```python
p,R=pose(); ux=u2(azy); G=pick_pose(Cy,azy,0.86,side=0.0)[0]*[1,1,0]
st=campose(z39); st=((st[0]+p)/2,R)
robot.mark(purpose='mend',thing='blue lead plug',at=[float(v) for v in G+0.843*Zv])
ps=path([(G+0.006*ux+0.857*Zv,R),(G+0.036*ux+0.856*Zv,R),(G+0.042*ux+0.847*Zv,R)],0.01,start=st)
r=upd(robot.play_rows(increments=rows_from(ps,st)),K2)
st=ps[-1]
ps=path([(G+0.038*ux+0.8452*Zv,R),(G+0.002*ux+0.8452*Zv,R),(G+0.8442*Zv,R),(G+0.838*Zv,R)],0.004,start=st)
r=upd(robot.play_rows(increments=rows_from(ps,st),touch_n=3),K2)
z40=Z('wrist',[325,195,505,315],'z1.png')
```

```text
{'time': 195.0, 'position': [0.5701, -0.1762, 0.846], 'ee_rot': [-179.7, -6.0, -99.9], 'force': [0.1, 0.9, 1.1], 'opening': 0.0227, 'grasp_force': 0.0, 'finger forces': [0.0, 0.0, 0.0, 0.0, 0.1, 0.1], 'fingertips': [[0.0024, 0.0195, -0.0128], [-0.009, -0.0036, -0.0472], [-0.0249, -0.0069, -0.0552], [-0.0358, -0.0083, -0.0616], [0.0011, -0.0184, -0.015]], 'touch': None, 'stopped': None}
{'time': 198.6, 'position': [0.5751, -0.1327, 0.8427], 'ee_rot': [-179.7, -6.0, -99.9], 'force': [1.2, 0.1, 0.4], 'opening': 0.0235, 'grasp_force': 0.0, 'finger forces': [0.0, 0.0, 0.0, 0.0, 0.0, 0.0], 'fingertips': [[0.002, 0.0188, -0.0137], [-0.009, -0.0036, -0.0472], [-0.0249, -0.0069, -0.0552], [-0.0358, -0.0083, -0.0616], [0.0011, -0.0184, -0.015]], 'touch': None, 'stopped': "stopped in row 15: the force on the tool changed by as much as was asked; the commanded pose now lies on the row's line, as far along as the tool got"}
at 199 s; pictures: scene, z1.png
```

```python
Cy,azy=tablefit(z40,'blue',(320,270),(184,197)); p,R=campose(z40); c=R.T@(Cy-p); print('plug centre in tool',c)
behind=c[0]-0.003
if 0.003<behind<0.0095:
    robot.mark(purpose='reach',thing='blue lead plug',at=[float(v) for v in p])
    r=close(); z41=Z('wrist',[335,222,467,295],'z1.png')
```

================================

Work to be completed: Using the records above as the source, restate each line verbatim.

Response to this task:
```python
p,R=pose(); ux=u2(azy); G=pick_pose(Cy,azy,0.86,side=0.0)[0]*[1,1,0]
st=campose(z39); st=((st[0]+p)/2,R)
robot.mark(purpose='mend',thing='blue lead plug',at=[float(v) for v in G+0.843*Zv])
ps=path([(G+0.006*ux+0.857*Zv,R),(G+0.036*ux+0.856*Zv,R),(G+0.042*ux+0.847*Zv,R)],0.01,start=st)
r=upd(robot.play_rows(increments=rows_from(ps,st)),K2)
st=ps[-1]
ps=path([(G+0.038*ux+0.8452*Zv,R),(G+0.002*ux+0.8452*Zv,R),(G+0.8442*Zv,R),(G+0.838*Zv,R)],0.004,start=st)
r=upd(robot.play_rows(increments=rows_from(ps,st),touch_n=3),K2)
z40=Z('wrist',[325,195,505,315],'z1.png')
```

```text
{'time': 195.0, 'position': [0.5701, -0.1762, 0.846], 'ee_rot': [-179.7, -6.0, -99.9], 'force': [0.1, 0.9, 1.1], 'opening': 0.0227, 'grasp_force': 0.0, 'finger forces': [0.0, 0.0, 0.0, 0.0, 0.1, 0.1], 'fingertips': [[0.0024, 0.0195, -0.0128], [-0.009, -0.0036, -0.0472], [-0.0249, -0.0069, -0.0552], [-0.0358, -0.0083, -0.0616], [0.0011, -0.0184, -0.015]], 'touch': None, 'stopped': None}
{'time': 198.6, 'position': [0.5751, -0.1327, 0.8427], 'ee_rot': [-179.7, -6.0, -99.9], 'force': [1.2, 0.1, 0.4], 'opening': 0.0235, 'grasp_force': 0.0, 'finger forces': [0.0, 0.0, 0.0, 0.0, 0.0, 0.0], 'fingertips': [[0.002, 0.0188, -0.0137], [-0.009, -0.0036, -0.0472], [-0.0249, -0.0069, -0.0552], [-0.0358, -0.0083, -0.0616], [0.0011, -0.0184, -0.015]], 'touch': None, 'stopped': "stopped in row 15: the force on the tool changed by as much as was asked; the commanded pose now lies on the row's line, as far along as the tool got"}
at 199 s; pictures: scene, z1.png
```

```python
Cy,azy=tablefit(z40,'blue',(320,270),(184,197)); p,R=campose(z40); c=R.T@(Cy-p); print('plug centre in tool',c)
behind=c[0]-0.003
if 0.003<behind<0.0095:
    robot.mark(purpose='reach',thing='blue lead plug',at=[float(v) for v in p])
    r=close(); z41=Z('wrist',[335,222,467,295],'z1.png')
```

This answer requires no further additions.